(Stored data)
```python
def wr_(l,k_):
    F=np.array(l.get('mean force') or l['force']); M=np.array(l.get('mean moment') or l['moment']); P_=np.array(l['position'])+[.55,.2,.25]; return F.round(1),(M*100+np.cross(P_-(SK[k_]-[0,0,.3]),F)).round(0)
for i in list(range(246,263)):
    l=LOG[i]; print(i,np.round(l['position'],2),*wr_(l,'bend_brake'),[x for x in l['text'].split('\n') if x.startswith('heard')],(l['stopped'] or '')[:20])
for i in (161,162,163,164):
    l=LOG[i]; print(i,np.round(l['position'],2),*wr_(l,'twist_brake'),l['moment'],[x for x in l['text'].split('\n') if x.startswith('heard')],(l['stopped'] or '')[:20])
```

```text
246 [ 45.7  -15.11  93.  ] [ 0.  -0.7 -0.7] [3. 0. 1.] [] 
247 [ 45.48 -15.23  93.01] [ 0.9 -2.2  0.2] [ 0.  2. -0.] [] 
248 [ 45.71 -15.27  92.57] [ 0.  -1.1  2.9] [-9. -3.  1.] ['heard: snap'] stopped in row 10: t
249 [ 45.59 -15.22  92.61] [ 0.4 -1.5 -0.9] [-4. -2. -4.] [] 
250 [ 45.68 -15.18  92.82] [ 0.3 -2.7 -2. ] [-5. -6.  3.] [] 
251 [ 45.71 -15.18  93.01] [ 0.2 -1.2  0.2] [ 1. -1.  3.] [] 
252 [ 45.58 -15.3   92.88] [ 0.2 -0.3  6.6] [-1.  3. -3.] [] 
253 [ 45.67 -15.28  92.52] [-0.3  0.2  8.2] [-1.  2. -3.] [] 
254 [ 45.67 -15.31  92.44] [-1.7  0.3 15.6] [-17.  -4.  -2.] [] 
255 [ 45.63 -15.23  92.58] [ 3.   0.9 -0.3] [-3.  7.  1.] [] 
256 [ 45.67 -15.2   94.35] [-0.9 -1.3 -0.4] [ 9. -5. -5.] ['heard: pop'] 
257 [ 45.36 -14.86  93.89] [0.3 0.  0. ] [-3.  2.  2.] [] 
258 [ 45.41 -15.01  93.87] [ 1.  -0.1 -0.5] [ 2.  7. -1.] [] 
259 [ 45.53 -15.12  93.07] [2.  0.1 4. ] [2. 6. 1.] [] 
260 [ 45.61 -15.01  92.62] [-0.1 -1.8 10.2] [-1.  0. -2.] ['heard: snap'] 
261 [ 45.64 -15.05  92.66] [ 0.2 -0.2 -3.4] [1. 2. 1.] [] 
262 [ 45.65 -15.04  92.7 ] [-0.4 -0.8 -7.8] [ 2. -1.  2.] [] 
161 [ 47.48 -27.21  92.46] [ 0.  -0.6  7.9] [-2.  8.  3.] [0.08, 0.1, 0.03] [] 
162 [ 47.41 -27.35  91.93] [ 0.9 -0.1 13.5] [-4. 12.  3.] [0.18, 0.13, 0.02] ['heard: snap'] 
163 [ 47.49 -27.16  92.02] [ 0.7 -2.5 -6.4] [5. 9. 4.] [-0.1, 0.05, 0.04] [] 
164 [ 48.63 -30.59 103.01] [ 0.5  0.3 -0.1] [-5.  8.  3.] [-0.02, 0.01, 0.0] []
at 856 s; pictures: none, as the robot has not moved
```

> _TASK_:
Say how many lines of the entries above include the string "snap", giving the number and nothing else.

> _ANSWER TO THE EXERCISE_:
3